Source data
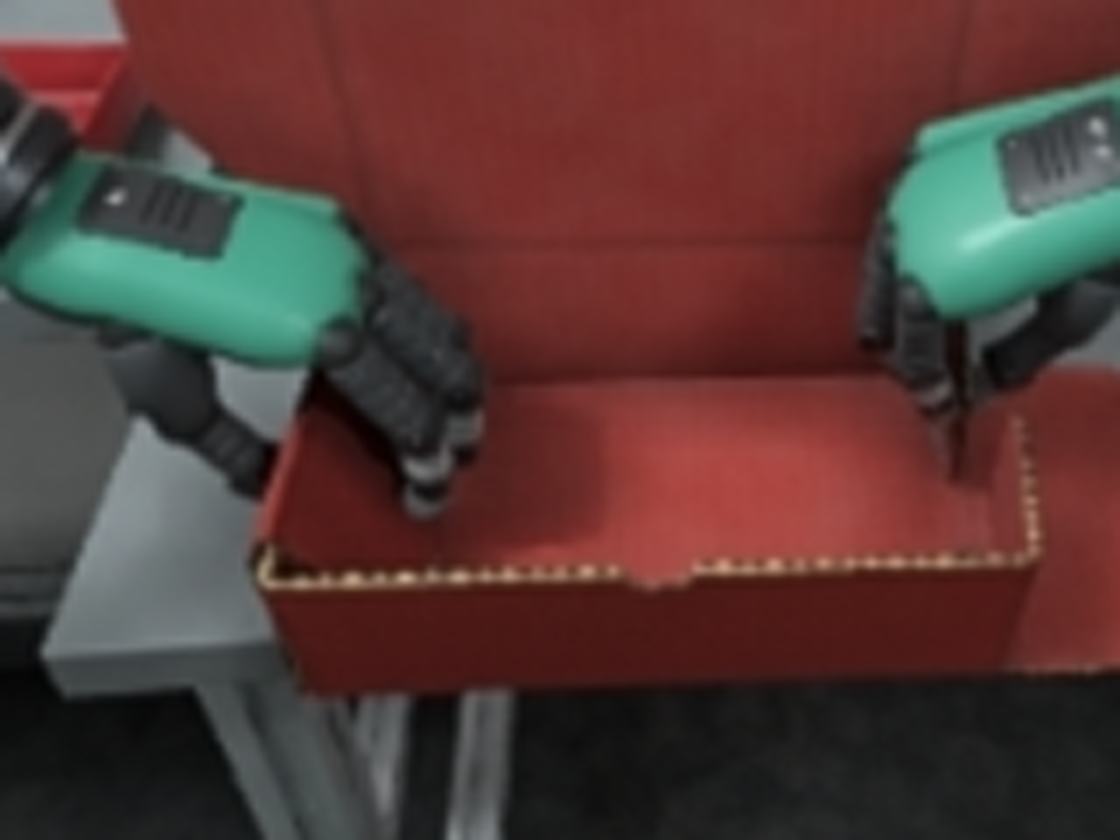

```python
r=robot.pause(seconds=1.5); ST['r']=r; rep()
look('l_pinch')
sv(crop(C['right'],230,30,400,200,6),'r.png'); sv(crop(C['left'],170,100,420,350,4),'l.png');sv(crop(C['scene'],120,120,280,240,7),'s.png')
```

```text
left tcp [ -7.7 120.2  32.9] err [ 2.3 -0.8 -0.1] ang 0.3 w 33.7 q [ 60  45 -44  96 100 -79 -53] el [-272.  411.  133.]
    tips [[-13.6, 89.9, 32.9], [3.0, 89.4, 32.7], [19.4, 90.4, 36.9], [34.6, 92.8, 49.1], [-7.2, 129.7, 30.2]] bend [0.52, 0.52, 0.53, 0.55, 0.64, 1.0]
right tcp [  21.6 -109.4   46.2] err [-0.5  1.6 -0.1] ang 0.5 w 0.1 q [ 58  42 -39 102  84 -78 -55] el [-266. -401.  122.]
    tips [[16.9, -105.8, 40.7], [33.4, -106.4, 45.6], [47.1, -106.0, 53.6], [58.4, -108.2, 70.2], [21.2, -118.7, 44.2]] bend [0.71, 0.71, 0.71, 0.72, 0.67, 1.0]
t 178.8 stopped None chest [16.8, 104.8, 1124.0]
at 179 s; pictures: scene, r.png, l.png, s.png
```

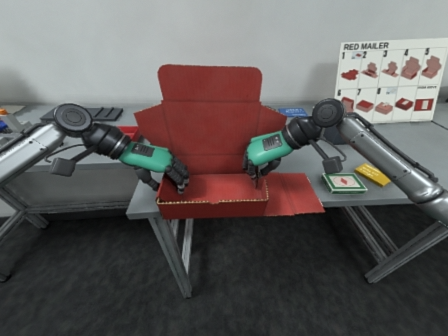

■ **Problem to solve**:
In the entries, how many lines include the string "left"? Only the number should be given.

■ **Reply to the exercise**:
2